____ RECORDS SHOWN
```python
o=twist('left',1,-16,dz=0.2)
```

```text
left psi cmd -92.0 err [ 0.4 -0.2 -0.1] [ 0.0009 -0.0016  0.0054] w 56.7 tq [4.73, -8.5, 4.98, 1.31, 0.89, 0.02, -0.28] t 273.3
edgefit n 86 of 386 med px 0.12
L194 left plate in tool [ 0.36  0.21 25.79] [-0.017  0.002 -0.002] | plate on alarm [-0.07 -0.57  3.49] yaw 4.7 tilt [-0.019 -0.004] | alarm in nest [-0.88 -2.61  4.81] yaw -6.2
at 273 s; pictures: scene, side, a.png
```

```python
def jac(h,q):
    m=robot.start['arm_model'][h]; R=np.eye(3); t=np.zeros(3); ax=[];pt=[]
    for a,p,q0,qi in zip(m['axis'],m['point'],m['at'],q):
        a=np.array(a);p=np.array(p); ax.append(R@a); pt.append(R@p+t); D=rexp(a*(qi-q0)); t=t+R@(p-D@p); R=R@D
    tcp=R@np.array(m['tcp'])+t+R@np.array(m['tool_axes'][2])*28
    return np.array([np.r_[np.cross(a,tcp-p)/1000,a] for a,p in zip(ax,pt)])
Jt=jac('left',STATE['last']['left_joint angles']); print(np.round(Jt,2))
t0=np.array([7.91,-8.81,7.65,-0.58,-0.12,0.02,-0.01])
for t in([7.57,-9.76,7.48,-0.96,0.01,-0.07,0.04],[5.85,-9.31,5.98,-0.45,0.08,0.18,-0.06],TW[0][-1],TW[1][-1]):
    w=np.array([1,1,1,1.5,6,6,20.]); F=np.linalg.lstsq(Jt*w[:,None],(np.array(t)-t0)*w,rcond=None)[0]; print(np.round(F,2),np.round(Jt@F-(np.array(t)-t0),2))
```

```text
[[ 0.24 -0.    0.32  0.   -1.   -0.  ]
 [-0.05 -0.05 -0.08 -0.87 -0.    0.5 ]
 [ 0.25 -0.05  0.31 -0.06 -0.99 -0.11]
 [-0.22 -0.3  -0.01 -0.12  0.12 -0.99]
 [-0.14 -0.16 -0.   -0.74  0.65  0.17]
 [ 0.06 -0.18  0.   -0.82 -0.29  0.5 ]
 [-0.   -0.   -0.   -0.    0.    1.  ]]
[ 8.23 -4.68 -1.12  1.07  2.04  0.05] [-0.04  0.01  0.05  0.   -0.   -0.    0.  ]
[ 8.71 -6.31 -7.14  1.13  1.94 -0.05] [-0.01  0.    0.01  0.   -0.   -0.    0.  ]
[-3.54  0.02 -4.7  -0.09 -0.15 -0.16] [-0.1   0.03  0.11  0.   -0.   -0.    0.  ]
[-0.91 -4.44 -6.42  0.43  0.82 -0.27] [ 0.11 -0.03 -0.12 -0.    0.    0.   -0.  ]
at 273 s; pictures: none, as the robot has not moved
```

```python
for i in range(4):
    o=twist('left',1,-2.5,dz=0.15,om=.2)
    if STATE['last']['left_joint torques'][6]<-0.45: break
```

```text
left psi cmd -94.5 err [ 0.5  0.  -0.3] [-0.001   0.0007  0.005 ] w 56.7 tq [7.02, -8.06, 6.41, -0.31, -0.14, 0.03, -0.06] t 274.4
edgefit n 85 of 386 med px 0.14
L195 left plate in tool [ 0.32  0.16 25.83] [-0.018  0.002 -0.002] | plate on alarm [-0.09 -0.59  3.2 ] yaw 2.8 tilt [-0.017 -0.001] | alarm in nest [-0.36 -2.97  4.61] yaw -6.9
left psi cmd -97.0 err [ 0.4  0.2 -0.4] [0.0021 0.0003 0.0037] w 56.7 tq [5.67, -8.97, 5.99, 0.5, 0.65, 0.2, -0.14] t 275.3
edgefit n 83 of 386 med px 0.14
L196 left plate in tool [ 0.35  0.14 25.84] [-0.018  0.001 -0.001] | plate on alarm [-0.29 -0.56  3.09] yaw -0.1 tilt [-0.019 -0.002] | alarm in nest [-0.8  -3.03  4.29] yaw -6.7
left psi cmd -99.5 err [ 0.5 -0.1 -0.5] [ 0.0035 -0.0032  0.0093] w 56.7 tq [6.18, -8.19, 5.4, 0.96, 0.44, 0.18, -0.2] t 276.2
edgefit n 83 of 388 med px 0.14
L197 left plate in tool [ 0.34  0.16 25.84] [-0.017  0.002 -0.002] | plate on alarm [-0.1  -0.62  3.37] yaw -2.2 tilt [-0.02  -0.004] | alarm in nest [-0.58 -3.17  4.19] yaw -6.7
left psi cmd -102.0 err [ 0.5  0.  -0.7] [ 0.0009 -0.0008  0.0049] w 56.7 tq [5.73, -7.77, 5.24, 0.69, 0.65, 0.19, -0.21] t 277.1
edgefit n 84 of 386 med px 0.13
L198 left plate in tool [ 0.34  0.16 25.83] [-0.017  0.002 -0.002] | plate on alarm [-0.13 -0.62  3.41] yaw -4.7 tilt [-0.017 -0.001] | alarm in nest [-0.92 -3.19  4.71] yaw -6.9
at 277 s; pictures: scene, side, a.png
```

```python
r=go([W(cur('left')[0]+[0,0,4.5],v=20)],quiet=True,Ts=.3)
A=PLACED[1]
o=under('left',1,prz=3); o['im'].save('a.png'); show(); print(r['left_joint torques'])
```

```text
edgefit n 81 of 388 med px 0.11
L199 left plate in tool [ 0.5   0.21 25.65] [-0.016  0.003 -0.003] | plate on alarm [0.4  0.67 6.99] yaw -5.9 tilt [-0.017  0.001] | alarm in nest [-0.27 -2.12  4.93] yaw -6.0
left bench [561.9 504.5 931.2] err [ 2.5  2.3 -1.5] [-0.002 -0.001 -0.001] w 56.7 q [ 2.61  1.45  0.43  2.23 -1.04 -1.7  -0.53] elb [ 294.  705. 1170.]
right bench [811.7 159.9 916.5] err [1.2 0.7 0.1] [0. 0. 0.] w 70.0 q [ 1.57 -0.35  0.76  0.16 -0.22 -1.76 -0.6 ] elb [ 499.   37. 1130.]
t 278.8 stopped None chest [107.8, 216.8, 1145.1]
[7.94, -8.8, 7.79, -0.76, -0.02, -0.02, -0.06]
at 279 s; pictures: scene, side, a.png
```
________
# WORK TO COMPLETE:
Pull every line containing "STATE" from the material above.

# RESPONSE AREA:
Jt=jac('left',STATE['last']['left_joint angles']); print(np.round(Jt,2))
    if STATE['last']['left_joint torques'][6]<-0.45: break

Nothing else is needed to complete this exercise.